Everyone gives lip service to normalized databases. But the truth is that normalization is a lot more complicated than most people know. First of all, I’ll bet almost no one reading this article (including me!) could name and define all of the current Normal Forms. Thankfully, you don’t really need all of the complexity that is possible. Let’s back up a step and ask, “why do you want to normalize database?” as opposed to just using a plain old file system.

The original Normal Forms were created by Dr. Codd in 1970. He borrowed this term because at the time, we were trying to “normalize relations” with the Soviet Union when it still existed.

Even before RDBMS, we had network and hierarchical databases. Their first goal was to remove redundancy. We want to store one fact, one way, one place, and one time. Normalization goes a step further. The goal of normalization is to prevent anomalies in the data. An anomaly could be an insertion anomaly, update anomaly, or deletion anomaly. This means that doing one of those basic operations destroys a fact or creates a falsehood.

Normal Forms

Let’s just start off with a list of the current Normal Forms defined in the literature. Some of them are obscure, and you probably won’t ever run into them, but they’re nice to know.

0NF: Unnormalized Form
1NF: First Normal Form
2NF: Second Normal Form
3NF: Third Normal Form
EKNF: Elementary Key Normal Form
BCNF: Boyce–Codd Normal Form
4NF: Fourth Normal Form
ETNF: Essential Tuple Normal Form
5NF: Fifth Normal Form
DKNF: Domain-Key Normal Form
6NF: Sixth Normal Form

I’m not going to discuss all of these normal forms, nor am I going to go into a lot of detail. I just want you to be aware of them.

First Normal Form (1NF)

Zero or Un-Normal Form is just in the list for completeness and to get a starting point. Normal Forms are built on top of each other. The idea is that if a table is in (n)th Normal Form, then it’s automatically also in (n-1)th Normal Form. The convention is that we begin with the First Normal Form. What’s remarkable is that people don’t get this right after all these decades. There are three properties a table must have to be in 1NF.

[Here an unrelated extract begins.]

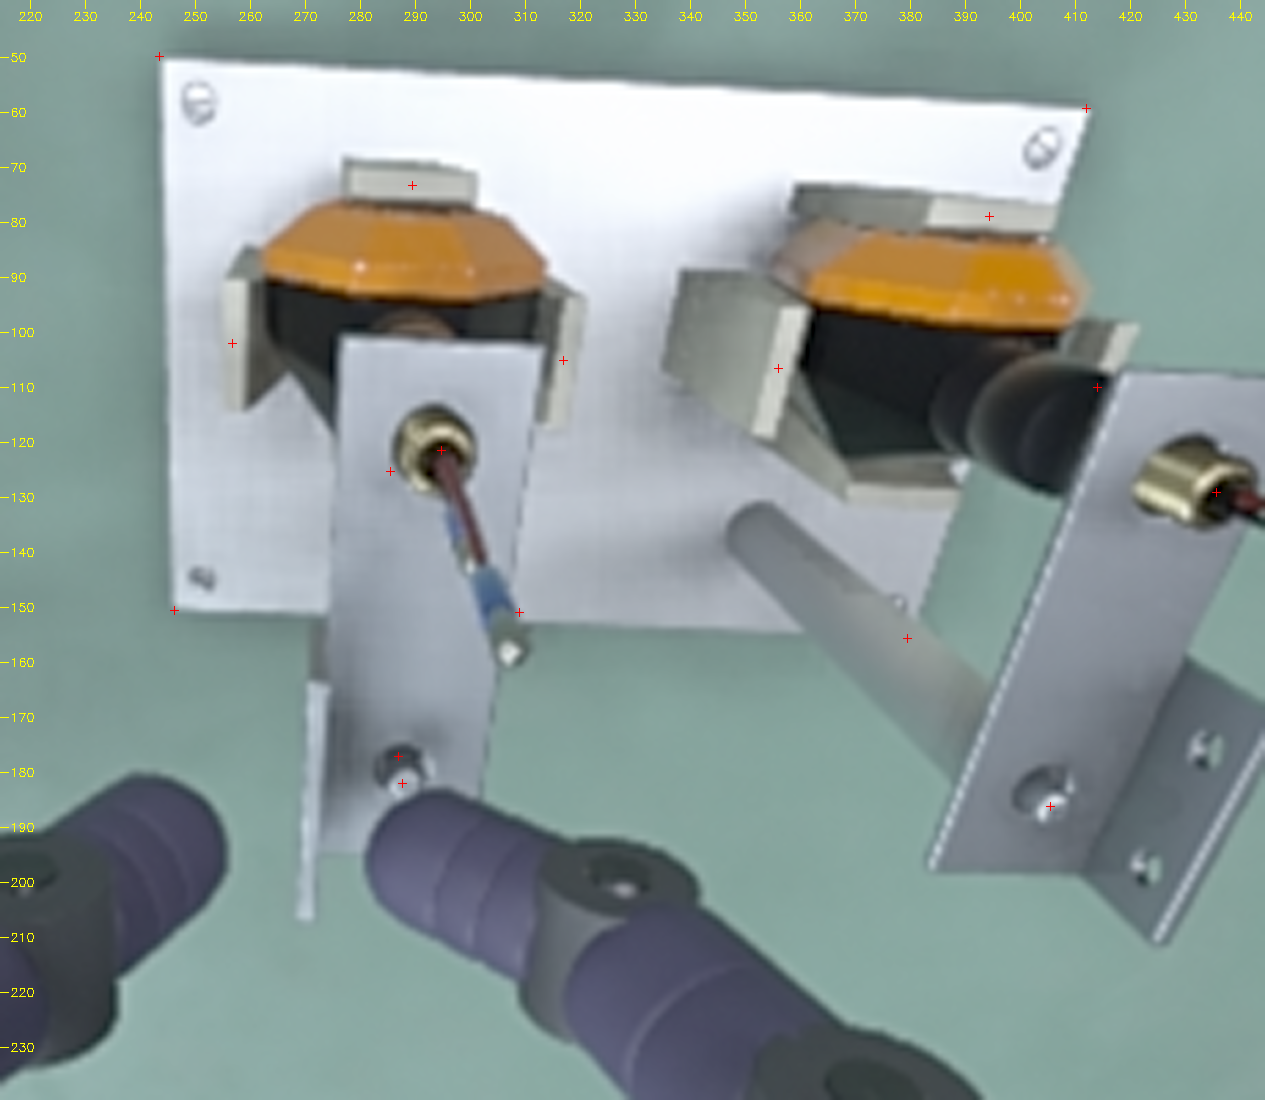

1) The table needs a PRIMARY KEY, so there are no duplicate rows. Here’s where we get into problems. By definition, a key is a minimal subset of columns that uniquely identifies each row. If it has too many columns, the subset is called a super key. Later, we realized that the key is a key, and there’s nothing special about a PRIMARY KEY, but that term (and SQL syntax) have become part of the literature because that’s how sequential files had to be organized before RDBMS. Sequential files can be sorted only one way, and each position referenced in that sorted order only one way. Tape files and punch card data processing depended on sorted order, and we spent a lot of time physically doing that sorting. This is just how we thought of processing data before we had random-access, good hashing and other tricks for data retrieval.

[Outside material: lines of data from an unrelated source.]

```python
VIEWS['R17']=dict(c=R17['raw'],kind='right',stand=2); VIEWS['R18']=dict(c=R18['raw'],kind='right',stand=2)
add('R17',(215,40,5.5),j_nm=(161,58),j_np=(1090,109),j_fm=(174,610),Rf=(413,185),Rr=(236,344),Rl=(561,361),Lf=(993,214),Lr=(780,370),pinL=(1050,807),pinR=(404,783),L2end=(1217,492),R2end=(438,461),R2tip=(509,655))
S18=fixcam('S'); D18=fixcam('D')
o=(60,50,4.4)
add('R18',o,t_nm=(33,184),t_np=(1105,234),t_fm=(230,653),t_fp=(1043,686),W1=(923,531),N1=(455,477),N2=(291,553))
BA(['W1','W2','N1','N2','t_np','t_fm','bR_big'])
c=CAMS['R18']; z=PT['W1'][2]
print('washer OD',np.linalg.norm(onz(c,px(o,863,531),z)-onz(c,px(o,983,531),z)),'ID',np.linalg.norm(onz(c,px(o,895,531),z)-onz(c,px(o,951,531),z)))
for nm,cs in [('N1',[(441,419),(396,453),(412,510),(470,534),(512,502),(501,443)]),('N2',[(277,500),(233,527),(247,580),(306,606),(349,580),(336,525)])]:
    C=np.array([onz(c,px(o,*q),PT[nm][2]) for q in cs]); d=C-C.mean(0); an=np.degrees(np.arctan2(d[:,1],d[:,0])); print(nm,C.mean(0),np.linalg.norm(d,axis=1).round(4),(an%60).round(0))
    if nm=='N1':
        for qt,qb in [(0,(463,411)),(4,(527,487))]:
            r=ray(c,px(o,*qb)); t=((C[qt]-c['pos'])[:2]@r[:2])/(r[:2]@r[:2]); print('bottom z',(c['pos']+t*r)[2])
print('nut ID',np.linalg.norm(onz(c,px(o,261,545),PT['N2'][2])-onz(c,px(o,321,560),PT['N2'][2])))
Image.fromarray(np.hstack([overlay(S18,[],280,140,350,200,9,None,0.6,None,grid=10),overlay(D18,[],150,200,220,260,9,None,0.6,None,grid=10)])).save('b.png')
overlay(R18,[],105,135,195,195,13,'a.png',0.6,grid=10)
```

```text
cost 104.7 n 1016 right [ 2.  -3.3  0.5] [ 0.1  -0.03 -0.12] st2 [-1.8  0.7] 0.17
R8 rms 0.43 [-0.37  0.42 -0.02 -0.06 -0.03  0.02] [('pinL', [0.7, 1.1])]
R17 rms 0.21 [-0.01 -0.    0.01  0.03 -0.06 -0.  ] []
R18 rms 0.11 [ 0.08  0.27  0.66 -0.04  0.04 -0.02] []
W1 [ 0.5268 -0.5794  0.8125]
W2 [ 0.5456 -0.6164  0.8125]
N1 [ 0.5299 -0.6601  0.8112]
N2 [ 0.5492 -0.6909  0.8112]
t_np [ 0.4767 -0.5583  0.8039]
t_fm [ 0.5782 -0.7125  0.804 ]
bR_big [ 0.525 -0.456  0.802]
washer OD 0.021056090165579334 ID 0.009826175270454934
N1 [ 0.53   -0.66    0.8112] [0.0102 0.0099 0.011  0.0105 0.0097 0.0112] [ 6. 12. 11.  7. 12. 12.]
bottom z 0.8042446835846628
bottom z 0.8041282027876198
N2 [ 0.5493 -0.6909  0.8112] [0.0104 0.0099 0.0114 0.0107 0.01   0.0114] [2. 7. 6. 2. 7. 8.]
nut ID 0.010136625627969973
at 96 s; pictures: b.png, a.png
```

There’s also nothing to stop the table from having more than one key or keys with multiple columns. In a file system, each file is pretty much unrelated to any other file, but in a relational model, the tables are not standalone but have relationships among themselves.

Programmers learning RDBMS forget that a key must be made up of values taken from columns in the rows of the table. This means we do not use things like the IDENTITY table property or a physical disk location as a key. It’s clearly not an attribute of the entities being modeled by the table, but something that comes from a physical storage method.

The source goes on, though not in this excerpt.